Un rapport publié par l'Autorité générale des statistiques d'Arabie saoudite en décembre a révélé que les entrées nettes d'investissements directs étrangers ont atteint 24,9 milliards de SR (6,64 milliards de dollars) au troisième trimestre 2025, ce qui représente une augmentation de 34,5 % par rapport à la même période de l'année précédente.

M. Trump a fait ces commentaires alors que le promoteur immobilier saoudien Dar Global a annoncé qu'il lancerait deux projets de luxe portant la marque Trump à Riyad et à Djeddah, d'une valeur totale de 10 milliards de dollars.
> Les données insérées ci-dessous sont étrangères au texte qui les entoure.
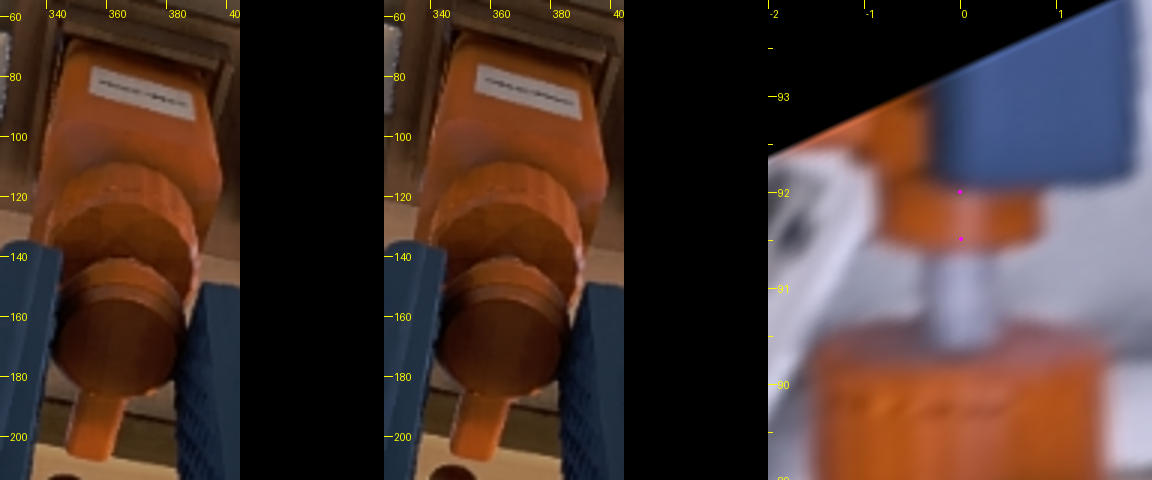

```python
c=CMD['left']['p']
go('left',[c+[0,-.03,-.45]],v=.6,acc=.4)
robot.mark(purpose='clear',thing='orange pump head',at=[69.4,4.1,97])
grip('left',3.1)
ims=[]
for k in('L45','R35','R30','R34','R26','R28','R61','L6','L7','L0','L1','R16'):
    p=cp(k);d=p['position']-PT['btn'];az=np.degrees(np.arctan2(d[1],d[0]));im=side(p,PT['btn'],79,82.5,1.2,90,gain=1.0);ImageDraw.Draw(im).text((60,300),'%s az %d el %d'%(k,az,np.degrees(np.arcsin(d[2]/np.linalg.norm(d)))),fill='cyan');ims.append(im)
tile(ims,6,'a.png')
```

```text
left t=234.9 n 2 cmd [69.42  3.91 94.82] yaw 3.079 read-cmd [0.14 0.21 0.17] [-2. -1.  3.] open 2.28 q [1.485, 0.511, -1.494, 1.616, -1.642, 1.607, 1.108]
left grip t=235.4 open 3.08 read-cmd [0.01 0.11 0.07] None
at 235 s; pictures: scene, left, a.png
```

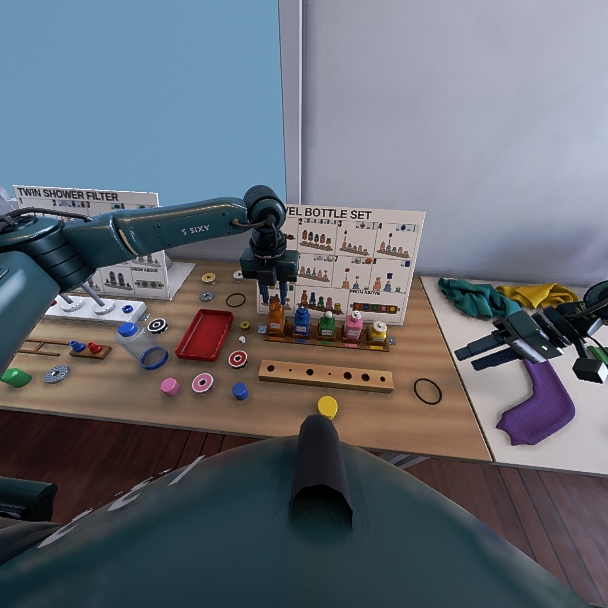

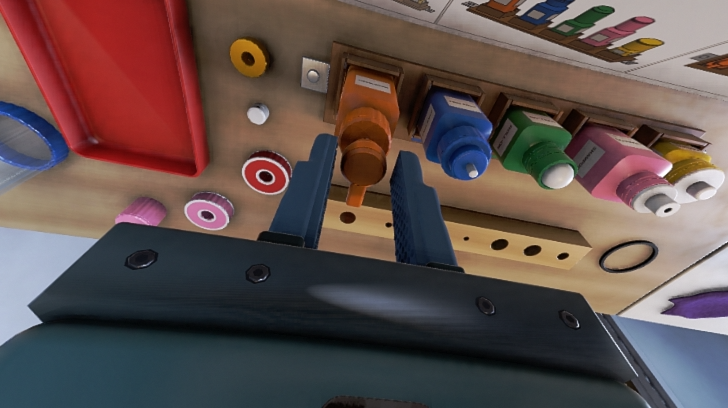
Ces projets comprennent le Trump National Golf Course et le Trump International Hotel dans le quartier de Diriyah à Riyad.

Commentant l'attrait de l'Arabie saoudite, M. Trump a déclaré : "La vision de la ville, la vision de ce qui se passe à Riyad, en particulier à Diriyah, est incroyable. Je n'ai jamais rien vu de tel dans ma vie".

Il a ensuite ajouté : "La vision de ce que sera le nouveau Riyad, et la vision de l'ensemble de l'Arabie saoudite qui continue à s'ouvrir - vous voyez toutes ces grandes réformes financières, qui devraient rendre inévitable l'augmentation des investissements en Arabie saoudite. C'est incroyablement excitant.

M. Trump a poursuivi en déclarant que "les meilleurs jours pour l'Arabie saoudite sont à venir", ajoutant : "Même depuis six ou sept ans que je viens dans le pays, ce qui a été construit, ce qui a été fait, est incroyable. Et je pense que le pays devrait être incroyablement fier de lui-même".